I remember taking the sublime slow movement of this wonderful Quintet - one of Schubert’s last utterances - to illustrate the composer’s fondness for enharmonic double entendres, or, to put it another way, modulations using chord ‘puns’. The movement is made up of a soporific E major outer section, and a tempestuous F minor middle section. In an inspired coda, Schubert - in a divine ‘hole in one’ - moves from the stillness of E major to the torment of F minor, and back again, all in a couple of bars! The result; a moment of sheer magic, from which tension is achingly raised and released, using the absolute minimum of resources. The listener’s emotions - mystery… uncertainty… confusion… pain… release… reassurance… peace… - are stretched to capacity.

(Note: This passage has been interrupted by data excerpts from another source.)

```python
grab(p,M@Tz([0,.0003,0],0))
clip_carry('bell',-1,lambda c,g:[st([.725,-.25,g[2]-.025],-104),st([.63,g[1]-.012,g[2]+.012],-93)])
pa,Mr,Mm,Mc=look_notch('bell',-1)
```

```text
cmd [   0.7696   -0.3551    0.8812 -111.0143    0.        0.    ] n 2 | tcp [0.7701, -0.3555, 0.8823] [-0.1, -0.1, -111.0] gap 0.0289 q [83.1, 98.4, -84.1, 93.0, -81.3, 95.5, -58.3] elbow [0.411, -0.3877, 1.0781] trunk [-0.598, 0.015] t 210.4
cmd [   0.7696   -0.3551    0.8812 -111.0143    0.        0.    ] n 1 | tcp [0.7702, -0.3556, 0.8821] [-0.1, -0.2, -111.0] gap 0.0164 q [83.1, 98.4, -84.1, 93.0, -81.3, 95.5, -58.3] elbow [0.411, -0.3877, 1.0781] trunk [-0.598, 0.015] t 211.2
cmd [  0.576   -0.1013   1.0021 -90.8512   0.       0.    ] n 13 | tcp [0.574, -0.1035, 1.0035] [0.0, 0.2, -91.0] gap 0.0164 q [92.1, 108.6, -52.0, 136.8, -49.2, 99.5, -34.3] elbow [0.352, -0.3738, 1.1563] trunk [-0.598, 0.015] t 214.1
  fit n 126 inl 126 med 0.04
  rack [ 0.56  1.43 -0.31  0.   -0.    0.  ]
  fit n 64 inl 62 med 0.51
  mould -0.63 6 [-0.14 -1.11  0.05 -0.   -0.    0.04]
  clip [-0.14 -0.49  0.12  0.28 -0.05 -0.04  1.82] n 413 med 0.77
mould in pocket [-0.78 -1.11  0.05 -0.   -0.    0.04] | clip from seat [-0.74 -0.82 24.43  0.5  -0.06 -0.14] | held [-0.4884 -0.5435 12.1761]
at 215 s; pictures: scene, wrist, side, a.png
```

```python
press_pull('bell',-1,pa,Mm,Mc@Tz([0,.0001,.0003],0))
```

This is truly great music. Small wonder that the favourite one-and-only CD selected by professional performing musician guests on Radio 4’s Desert Island Discs over the last goodness-knows-how-many years is, by some margin, this slow movement. It is musician’s music - music to accompany you to your final resting place!

Actually, what I remember most about my lecture - on the synonymity of the dominant seventh and the augmented sixth, if you must know - was the boredom expressed by uninterested students, my enthusiasm notwithstanding! And these were music students! They were unimpressed by Schubert’s ‘heavenly length’ (Schumann’s words about the Ninth Symphony, you remember) and denounced it, respectfully, as ‘boring’. It was as if a dream Christmas present, or an inheritance, had been returned to its donor, marked ‘unwanted’!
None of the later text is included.